Siempre me ha gustado coger a autoestopistas,
aunque pocas veces coinciden las circunstancias para poder hacerlo. El otro
día, saliendo de Sierra Nevada, ya de vuelta a Madrid, coincidió que teníamos
un asiento libre y que irremisiblemente teníamos que pasar por Granada, así que
no había excusa para no invitar a subir al mantero senegalés que regresaba a
casa tras su jornada comercial.
No lo hicimos por solidaridad sino por
algo un poco más egoísta y enriquecedor para nosotros: escuchar y aprender de
lo que ese hombre nos iba a contar en la media hora de curvas que separan la
estación de esquí de la ciudad de la Alhambra.
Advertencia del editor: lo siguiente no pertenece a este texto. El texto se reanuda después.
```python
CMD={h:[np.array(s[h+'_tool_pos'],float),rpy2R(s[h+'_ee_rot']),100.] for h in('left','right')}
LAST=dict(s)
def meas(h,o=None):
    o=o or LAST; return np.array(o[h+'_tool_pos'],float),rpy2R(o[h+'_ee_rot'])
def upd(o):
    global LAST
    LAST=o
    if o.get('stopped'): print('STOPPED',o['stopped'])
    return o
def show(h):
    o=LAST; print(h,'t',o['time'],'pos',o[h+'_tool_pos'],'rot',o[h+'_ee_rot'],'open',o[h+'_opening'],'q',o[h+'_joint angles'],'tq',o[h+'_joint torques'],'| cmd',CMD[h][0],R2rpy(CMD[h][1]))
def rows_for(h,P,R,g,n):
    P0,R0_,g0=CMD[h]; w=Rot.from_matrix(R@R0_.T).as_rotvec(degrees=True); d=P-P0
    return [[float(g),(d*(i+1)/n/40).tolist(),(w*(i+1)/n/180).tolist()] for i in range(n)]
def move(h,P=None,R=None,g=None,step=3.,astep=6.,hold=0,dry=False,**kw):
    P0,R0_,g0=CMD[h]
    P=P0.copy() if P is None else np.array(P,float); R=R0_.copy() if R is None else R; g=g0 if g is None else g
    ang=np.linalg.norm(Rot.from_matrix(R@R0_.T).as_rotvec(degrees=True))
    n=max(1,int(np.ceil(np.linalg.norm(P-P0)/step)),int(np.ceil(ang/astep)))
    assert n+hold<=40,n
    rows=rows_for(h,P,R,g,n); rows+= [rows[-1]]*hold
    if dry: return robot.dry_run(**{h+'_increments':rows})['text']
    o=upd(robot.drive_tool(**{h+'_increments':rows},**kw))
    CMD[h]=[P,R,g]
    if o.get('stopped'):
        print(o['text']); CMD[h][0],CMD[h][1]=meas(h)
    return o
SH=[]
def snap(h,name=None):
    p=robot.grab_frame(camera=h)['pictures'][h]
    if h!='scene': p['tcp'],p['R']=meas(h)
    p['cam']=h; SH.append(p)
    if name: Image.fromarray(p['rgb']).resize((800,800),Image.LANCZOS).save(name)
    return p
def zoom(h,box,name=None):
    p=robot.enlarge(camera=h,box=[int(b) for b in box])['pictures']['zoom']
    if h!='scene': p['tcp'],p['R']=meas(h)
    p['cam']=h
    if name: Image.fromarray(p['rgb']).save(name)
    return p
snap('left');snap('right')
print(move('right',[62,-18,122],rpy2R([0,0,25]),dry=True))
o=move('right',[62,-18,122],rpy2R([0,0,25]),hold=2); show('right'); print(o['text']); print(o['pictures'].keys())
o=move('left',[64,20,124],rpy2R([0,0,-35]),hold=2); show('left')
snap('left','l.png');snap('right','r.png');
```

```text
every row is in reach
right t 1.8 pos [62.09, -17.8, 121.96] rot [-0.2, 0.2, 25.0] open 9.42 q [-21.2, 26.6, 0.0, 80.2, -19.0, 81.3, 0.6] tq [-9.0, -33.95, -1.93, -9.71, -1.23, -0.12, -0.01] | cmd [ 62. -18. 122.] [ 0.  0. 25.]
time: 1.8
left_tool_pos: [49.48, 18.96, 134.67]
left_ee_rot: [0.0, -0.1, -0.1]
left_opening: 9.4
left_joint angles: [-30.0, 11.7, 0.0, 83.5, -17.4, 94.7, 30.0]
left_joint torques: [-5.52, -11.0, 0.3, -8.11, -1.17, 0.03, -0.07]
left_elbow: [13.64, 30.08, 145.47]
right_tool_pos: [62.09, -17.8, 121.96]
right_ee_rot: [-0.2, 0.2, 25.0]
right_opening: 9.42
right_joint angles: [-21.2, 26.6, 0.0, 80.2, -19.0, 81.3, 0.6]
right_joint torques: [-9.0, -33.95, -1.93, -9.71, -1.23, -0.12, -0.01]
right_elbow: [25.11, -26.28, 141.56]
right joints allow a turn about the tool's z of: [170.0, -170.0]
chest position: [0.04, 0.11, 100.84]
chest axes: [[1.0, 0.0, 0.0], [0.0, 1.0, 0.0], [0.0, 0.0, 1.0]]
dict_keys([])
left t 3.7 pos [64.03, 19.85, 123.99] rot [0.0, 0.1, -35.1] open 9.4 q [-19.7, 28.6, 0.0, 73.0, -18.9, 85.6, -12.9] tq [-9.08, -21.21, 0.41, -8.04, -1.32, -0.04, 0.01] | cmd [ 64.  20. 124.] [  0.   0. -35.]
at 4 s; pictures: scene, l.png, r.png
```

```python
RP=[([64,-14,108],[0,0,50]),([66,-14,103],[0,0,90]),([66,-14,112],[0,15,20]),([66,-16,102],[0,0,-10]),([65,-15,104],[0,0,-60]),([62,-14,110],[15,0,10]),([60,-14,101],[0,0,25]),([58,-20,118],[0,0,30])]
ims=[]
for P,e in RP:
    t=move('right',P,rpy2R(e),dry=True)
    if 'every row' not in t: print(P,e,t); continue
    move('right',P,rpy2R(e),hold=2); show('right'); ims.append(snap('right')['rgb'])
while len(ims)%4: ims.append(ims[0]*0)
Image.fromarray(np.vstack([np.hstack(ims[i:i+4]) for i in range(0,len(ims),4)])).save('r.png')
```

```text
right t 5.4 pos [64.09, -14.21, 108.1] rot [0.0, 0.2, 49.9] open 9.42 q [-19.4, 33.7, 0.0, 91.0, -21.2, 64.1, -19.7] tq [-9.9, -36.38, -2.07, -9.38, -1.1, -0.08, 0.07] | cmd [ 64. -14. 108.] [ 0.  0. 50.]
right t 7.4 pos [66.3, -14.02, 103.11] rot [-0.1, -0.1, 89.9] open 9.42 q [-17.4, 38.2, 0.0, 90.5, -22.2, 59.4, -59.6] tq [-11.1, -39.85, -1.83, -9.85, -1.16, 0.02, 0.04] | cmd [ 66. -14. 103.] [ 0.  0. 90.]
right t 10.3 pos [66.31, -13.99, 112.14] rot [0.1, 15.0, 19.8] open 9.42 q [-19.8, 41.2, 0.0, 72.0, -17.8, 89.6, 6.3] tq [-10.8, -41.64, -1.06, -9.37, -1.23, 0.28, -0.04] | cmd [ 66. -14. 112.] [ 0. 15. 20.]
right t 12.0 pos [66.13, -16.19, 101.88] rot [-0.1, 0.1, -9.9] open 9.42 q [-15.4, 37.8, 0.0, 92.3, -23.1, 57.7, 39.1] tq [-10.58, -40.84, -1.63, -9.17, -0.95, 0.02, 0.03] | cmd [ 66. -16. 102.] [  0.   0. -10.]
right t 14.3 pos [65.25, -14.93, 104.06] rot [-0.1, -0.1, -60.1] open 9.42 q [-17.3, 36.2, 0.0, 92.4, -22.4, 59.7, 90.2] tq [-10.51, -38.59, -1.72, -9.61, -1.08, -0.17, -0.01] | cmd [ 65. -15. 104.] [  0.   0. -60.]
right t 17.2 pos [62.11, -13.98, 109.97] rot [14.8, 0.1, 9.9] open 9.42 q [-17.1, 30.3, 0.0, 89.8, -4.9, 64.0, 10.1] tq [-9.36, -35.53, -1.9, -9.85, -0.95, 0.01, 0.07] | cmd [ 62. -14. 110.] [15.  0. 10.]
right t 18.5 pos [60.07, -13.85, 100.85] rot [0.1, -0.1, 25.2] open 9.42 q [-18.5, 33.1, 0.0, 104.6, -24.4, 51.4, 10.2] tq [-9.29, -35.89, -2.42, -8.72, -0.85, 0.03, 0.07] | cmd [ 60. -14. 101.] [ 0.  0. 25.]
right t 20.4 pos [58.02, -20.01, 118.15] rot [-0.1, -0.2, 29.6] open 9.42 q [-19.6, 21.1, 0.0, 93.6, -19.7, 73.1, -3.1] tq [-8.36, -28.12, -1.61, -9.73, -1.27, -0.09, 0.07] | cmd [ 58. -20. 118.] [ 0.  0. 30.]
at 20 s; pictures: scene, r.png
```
Era, sin duda, una buena
oportunidad para que nuestros hijos salieran por unos minutos de esa burbuja en
la que viven y conocieran el relato de una vida muy distinta a las nuestras. Sí,
justo en el momento de terminar unas maravillosas vacaciones en una carísima estación
de esquí.
Mame, que así se llamaba el grueso y
oscuro pasajero, era senegalés y hace cinco años llegó a España en una patera,
tras pagar a una mafia mil euros por ese peligroso pasaje de barco. Dice que no
pasó miedo porque hacía buen día y buena mar y porque fueron sólo unas horas
hasta que les rescató Cruz Roja del mar y le llevaron a un centro de
extranjeros. Después pasó las habituales miserias legales y vitales, durmió a
la intemperie en más de una ocasión, hasta que al final consiguió reunirse con
otros compatriotas de la diáspora que le echaron esa imprescindible primera
mano.
Ahora ya estaba totalmente instalado,
instaurado y legalizado. Orgulloso de tener sus papeles en regla, presumía de
estar dado de alta de autónomos y nos contaba la mecánica de su negocio,
comprando artículos muy baratos en una gran nave que los chinos tienen en
Armilla y vendiendo a los turistas en verano y a los esquiadores en invierno.
De vez en cuando se cruzaba con algún policía municipal que le retenía e
incluso le quitaba la mercancía y sorprendentemente Mame, les comprendía: “Es
normal, están haciendo su trabajo y nosotros no tenemos permiso para vender por
la calle.”
Pero lo más interesante llegó cuando pasó
a filosofar sobre su experiencia vital y el fenómeno de los inmigrantes: “A mí
no me gusta vivir aquí, prefiero estar allí en mi país y si estoy aquí es por
ganar unos cuantos euros que al cambio son mucho dinero en Senegal y así puedo
enviar de vez en cuando dinero para mi familia y mi hijo de siete años. Pero
amigo, tenlo claro, estaré un tiempo y volveré cuando pueda, todos queremos
estar en nuestro país y eso que África está muy mal, sin solución”. Eso dio pie
a adentrarnos en temas políticos, donde el autoestopista mantero saco un
inteligente y bien informado discurso sobre la primavera árabe, los
colonialismos y el terrorismo. Con perlas como: “los europeos y americanos
estaban obsesionados en quitar a Gadafi, a Sadam, a El Asaad y a todos los
dictadores africanos porque eran malos y no dejaban votar al pueblo, pero lo
que han conseguido es el caos, llenar todo de armas y guerras” y siguió con
“África está fatal porque está llena de corrupción y porque los europeos han
beneficiado a los políticos corruptos para hacer negocio y aprovecharse de las
riquezas de África” o la más preocupante, pero también bien fundada visión del
terrorismo: “Europa piensa que el terrorismo es una cuestión religiosa o un
asunto de unos cuantos locos, pero no, es un ajuste de cuentas por las
diferencias económicas y sociales…”
El viaje llegó a su fin y en una
gasolinera de Armilla se bajó nuestro invitado con una última sentencia:
“Siempre he pensado que hay que vivir con la esperanza de que un día tendrás
suerte y hoy yo la he tenido”. Nosotros sí que la tuvimos, Mame.